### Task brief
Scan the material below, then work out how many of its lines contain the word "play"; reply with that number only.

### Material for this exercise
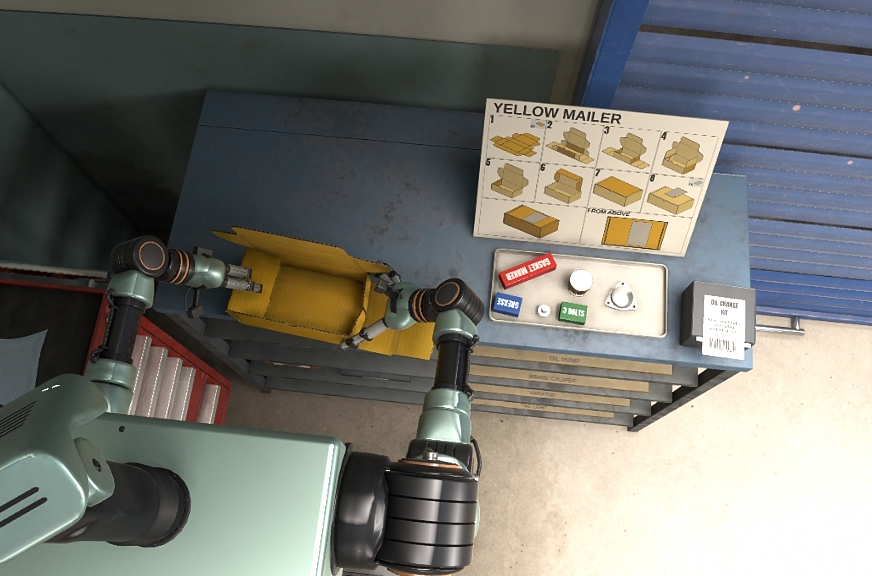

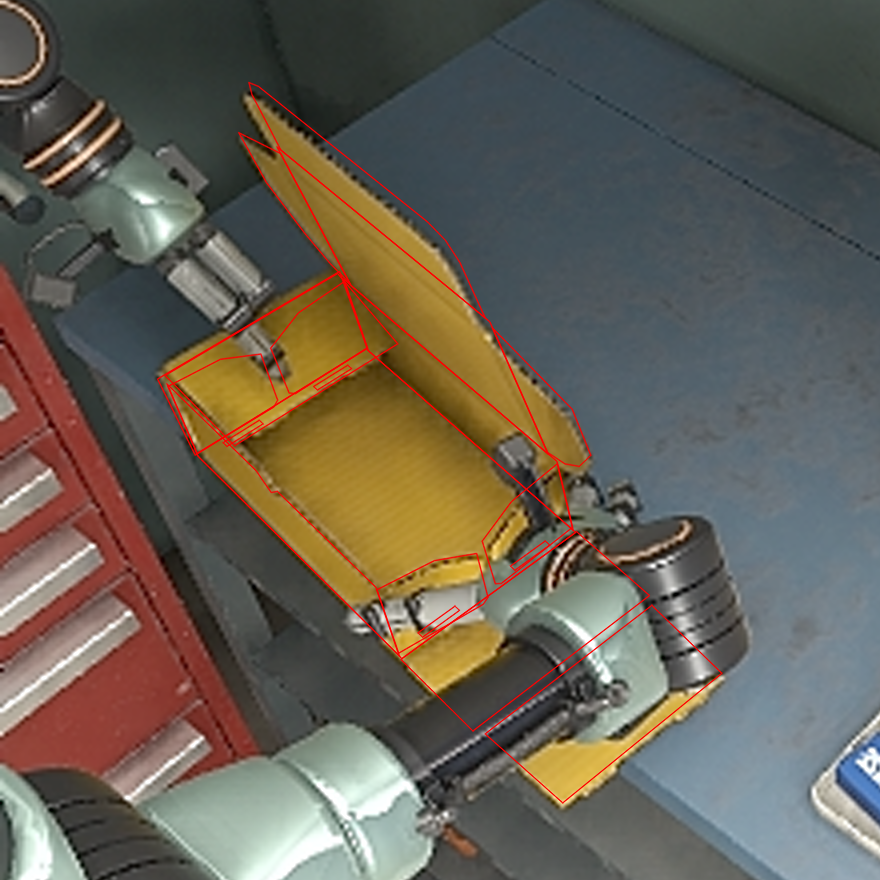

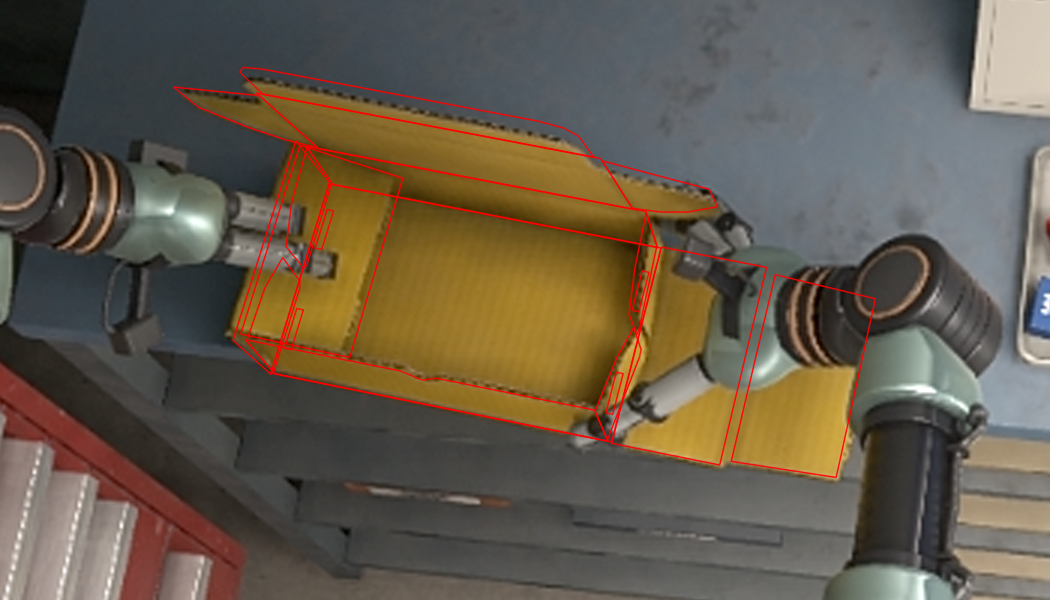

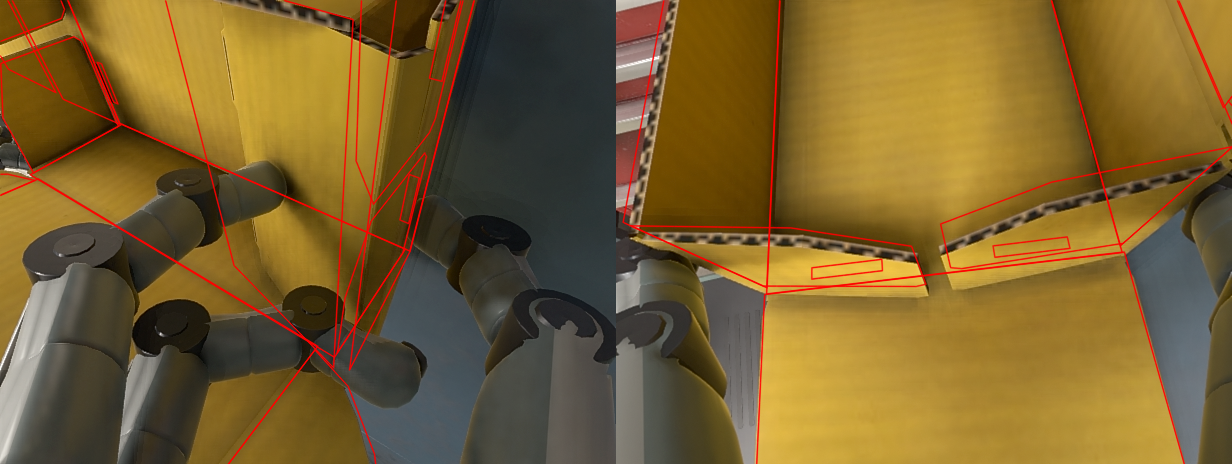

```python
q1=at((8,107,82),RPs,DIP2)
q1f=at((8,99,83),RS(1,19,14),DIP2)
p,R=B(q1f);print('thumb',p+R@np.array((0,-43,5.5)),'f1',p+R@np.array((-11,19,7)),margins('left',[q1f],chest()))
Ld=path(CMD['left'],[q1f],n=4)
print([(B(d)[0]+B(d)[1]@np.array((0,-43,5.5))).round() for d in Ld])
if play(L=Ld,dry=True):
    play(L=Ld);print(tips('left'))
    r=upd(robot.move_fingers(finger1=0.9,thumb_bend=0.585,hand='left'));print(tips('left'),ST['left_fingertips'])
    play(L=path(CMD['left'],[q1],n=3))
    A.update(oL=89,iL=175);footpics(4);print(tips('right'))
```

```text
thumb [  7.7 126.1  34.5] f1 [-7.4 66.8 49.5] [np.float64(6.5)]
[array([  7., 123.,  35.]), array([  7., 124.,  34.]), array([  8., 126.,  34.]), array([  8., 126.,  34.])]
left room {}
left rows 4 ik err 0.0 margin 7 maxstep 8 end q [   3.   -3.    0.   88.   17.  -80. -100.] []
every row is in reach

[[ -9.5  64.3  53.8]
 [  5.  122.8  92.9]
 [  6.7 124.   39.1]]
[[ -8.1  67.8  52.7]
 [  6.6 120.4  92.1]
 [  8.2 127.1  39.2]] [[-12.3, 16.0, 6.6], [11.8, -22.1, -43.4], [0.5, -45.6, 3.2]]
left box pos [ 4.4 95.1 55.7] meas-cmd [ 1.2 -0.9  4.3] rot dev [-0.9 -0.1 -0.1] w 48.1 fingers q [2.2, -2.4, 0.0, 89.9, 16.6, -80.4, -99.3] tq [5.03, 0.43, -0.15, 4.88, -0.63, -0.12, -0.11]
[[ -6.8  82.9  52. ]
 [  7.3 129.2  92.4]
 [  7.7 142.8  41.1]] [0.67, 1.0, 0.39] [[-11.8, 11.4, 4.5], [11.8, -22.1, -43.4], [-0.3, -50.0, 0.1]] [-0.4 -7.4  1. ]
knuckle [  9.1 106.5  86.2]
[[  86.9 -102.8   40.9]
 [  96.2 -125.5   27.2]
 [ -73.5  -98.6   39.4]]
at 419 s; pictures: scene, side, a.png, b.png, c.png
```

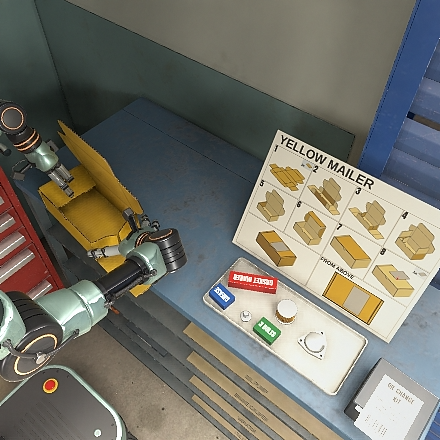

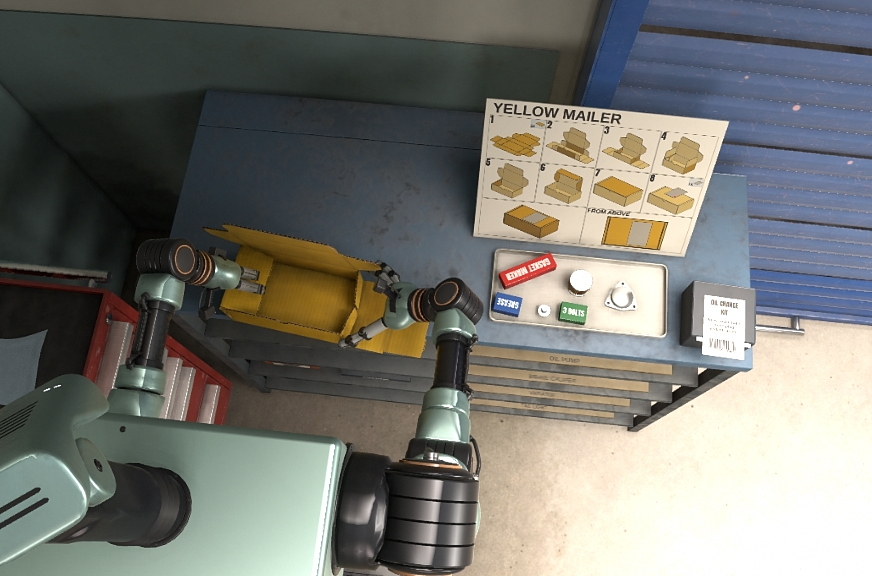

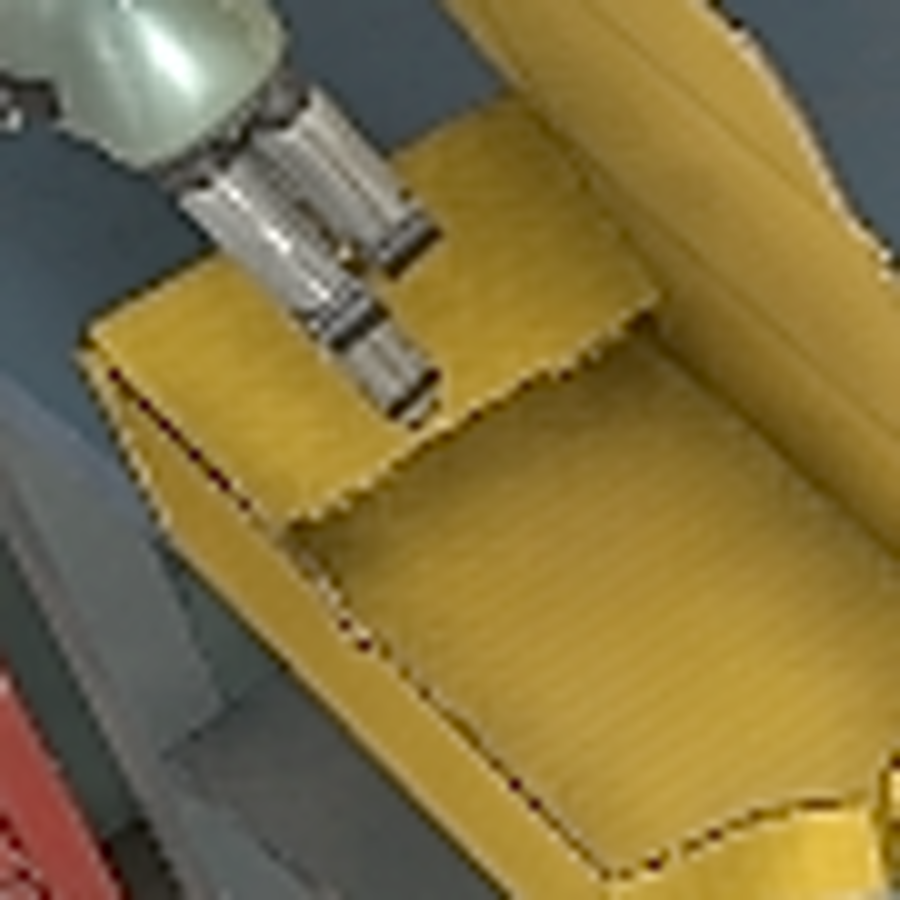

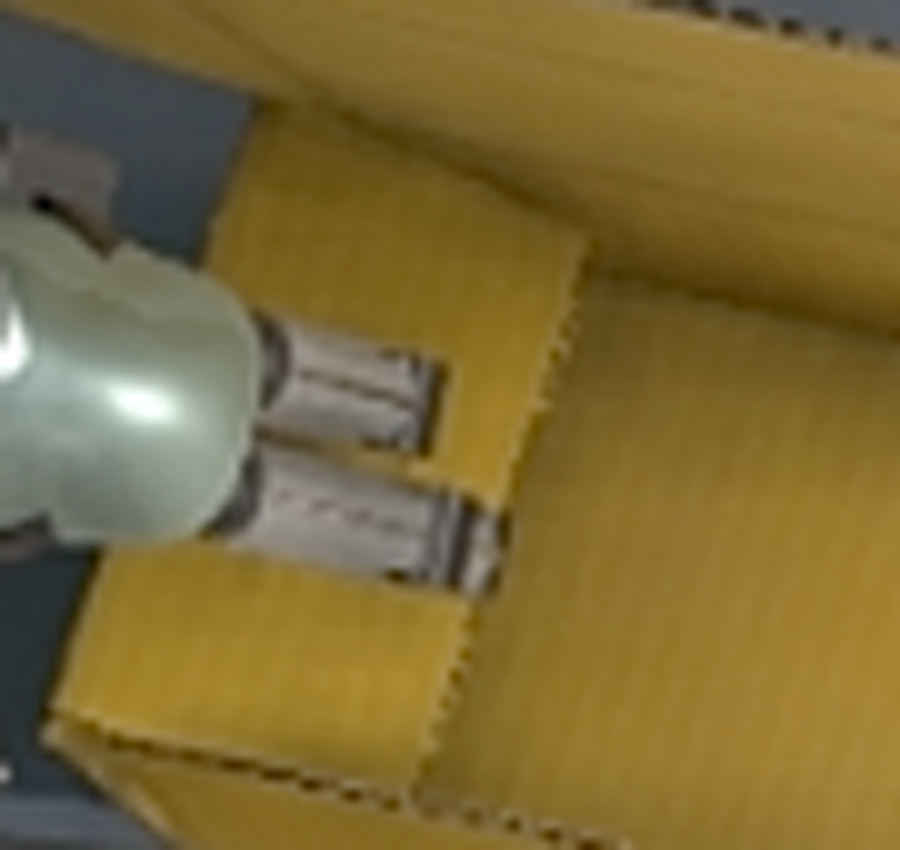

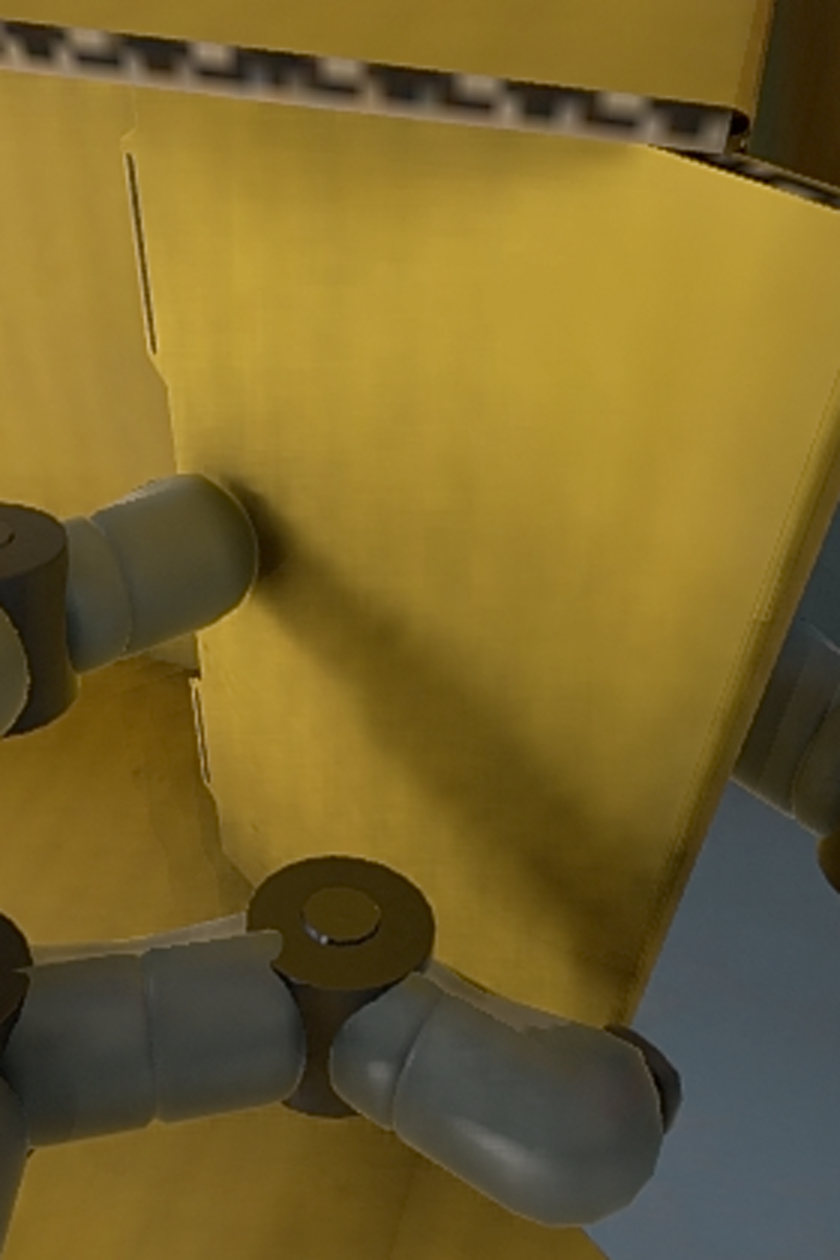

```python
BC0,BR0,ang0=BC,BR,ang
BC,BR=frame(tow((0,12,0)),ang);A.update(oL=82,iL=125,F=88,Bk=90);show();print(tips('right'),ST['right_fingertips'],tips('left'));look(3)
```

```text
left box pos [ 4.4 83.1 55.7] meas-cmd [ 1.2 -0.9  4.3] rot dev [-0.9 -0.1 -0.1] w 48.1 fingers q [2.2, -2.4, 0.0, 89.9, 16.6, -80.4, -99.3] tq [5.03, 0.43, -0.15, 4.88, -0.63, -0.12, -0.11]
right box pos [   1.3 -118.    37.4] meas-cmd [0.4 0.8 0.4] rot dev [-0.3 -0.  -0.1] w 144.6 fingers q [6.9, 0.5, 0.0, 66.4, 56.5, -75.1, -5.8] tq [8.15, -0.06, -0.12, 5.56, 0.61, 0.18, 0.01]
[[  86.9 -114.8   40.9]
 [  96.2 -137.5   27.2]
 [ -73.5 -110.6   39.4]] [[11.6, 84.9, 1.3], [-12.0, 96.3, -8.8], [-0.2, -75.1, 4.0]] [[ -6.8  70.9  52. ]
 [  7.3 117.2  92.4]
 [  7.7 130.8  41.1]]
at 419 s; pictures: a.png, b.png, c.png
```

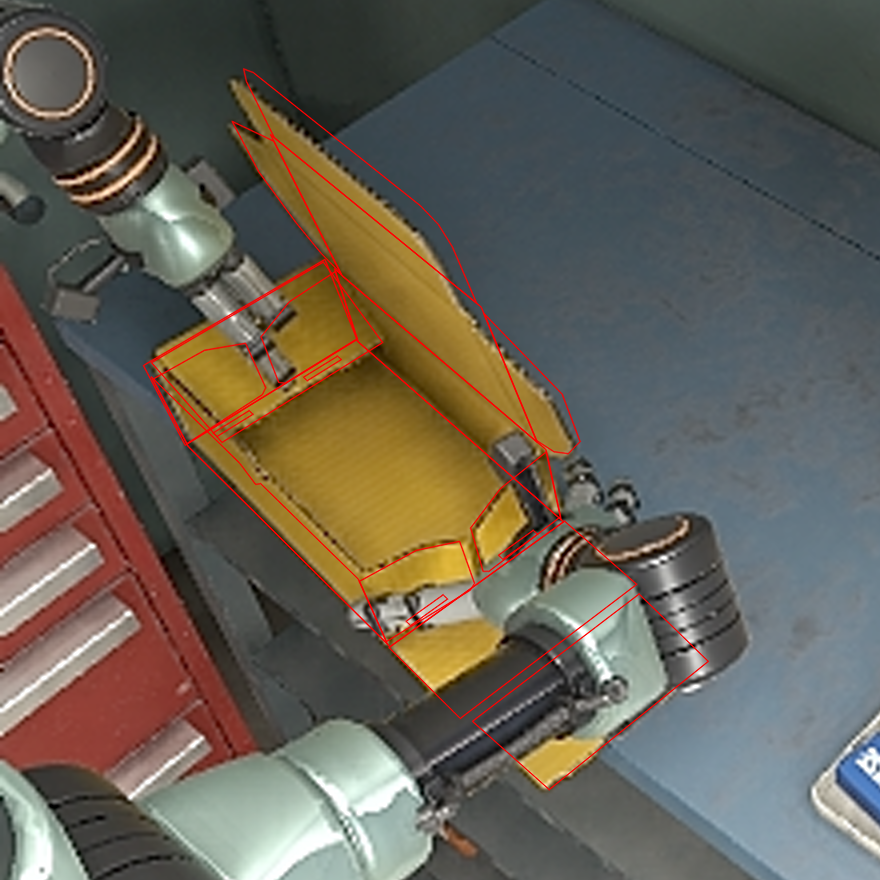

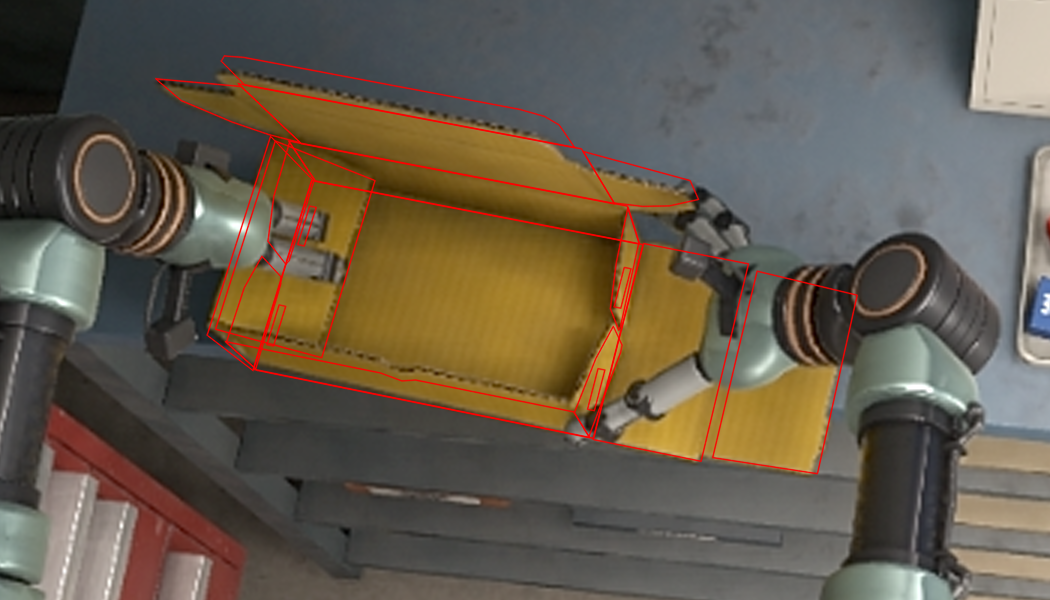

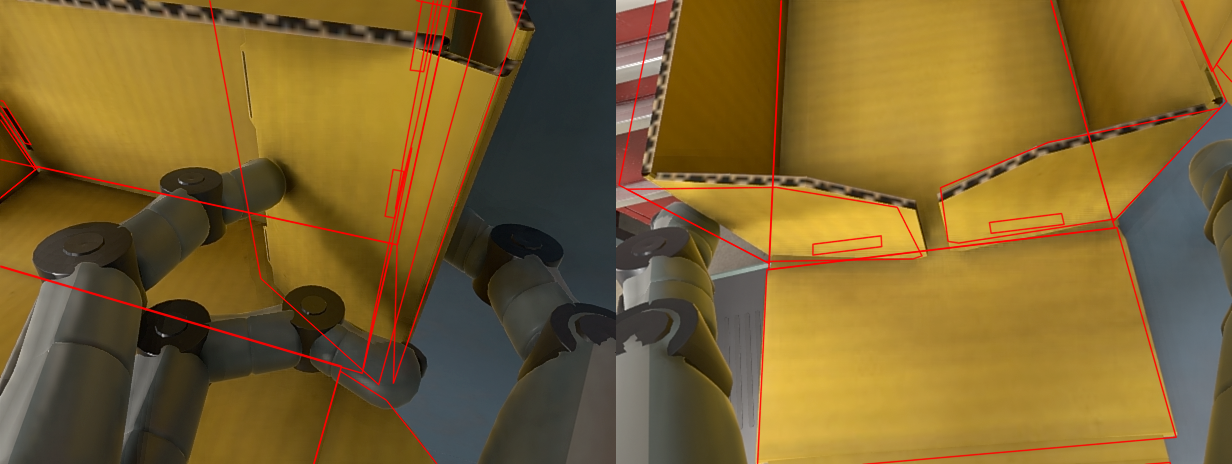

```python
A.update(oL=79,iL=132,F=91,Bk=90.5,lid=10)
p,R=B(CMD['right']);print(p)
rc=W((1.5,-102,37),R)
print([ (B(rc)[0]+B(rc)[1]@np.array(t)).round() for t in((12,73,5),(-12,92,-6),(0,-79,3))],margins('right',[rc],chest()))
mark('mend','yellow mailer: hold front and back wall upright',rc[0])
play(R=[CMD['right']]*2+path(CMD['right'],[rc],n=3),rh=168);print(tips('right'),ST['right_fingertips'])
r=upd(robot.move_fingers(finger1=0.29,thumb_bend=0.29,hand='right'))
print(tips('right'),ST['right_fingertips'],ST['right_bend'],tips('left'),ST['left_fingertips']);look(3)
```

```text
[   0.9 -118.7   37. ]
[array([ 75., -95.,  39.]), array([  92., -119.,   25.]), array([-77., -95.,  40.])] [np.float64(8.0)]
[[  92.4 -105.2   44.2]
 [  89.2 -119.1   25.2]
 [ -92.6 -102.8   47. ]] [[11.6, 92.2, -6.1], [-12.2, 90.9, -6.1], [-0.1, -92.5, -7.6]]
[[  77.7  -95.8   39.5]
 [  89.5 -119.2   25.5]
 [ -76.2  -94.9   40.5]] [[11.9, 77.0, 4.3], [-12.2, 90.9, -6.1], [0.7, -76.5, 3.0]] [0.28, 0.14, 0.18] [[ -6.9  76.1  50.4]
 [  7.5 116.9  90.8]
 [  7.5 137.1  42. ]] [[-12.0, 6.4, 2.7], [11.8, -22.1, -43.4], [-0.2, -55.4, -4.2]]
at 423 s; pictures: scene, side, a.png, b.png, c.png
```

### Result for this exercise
4